Sudan politics in general:
- How do you assess the current political situation in Sudan?
Al-Mahdi: The political situation in Sudan now is very sad, there are three peace agreements which were signed in 2005 and 2006 and they are not working properly. The idea was that the Sudan, through the Naivasha agreement, would make four main achievements: number one, comprehensive peace; number two, inclusive government; number three, to make unity attractive; and number four, to implement a program of democratization and democratic transformation. These aims are not being fulfilled – there is no comprehensive peace, there is no inclusive government, democratization is stalled and there is no democratic transformation to speak of to make unity attractive. In reality all the factors are pointing in the other direction.
The situation in Darfur particularly is very bad indeed, since the signing of the Darfur Peace Agreement (DPA) in May 2006, the situation from a humanitarian and security point of view is now worse than it was, in fact the trouble in Darfur is spreading. All claims to the contrary are mere propaganda. The international community is now fast trying to depict the National Congress Party in Sudan as a successor to the National Party of South Africa and to isolate it internationally because of its actions in Darfur. The international reputation of the country is very low indeed. Therefore, we can say the agreement has not fulfilled its targets and Sudan generally is in a very bad state of affairs. The country is being torn apart by different armed groups and is being subjected to internationalization where all the country’s internal problems are now mainly discussed outside the border of this country.
- Many reports now describe this country as potentially a failing state – what, in your opinion, went wrong? Who do we have to blame if this country disintegrates?
Al-Mahdi: Of course, the main trouble that befell Sudan is that a coup led by a minority party tried to implement a partisan Islamist program in a country which is so full of diversity, a country that has got several religions and several cultures, different regional forces, different political orientations. To try to force a partisan Islamist program in this type of country was the main cause of polarization, both inside Sudan, and between Sudan and its neighbors and the international community. I think this set the ball rolling in the wrong direction.

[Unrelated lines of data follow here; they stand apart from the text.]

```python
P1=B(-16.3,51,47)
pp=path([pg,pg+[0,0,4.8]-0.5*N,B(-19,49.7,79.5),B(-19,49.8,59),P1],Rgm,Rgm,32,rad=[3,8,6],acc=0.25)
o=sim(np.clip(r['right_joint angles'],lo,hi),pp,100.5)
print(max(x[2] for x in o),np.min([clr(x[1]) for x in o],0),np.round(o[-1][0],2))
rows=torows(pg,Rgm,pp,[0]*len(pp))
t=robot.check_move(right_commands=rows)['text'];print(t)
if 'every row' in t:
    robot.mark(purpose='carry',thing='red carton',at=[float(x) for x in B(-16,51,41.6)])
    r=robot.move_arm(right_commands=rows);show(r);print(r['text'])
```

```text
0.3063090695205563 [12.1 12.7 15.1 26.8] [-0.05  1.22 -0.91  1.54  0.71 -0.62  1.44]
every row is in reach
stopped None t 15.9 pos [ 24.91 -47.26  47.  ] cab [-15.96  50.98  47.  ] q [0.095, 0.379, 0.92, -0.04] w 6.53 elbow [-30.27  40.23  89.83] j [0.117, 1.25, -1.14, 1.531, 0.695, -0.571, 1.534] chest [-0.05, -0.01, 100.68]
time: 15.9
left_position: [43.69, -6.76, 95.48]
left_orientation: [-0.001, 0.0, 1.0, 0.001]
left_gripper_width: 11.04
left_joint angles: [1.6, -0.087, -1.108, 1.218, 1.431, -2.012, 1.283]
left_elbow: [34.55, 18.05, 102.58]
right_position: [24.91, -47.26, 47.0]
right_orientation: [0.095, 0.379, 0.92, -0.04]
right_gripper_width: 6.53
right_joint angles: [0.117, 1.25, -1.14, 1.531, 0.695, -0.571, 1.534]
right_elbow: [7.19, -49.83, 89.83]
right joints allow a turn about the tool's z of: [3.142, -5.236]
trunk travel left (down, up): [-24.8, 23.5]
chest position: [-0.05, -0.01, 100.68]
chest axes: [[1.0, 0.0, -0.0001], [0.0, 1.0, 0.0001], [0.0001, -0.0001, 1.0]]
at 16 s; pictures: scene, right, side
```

The second main reason for Sudan’s present calamity is the fact that the National Congress Party tried to change the socio-political map of Darfur in a way which has created four new problems they were not there before. Firstly, politicization of ethnicity; secondly, the insurrection against the central government; thirdly, a major humanitarian tragedy in the IDP camps and their villages; and fourthly, the internationalization of the problem of Darfur. So Darfur now suffers from four new problems. The National Congress Party is responsible for creating these problems and now they are using sedatives, public relations exercises and superficial acts to try to solve problems that need a different approach. I think the coup of June 1989 and the ideology they tried to apply in Sudan, and the way the National Congress Party mis-administered Darfur is responsible for our current state of affairs.
- Do you think since 1956 as Sudanese we have had the right vision of how to run our country?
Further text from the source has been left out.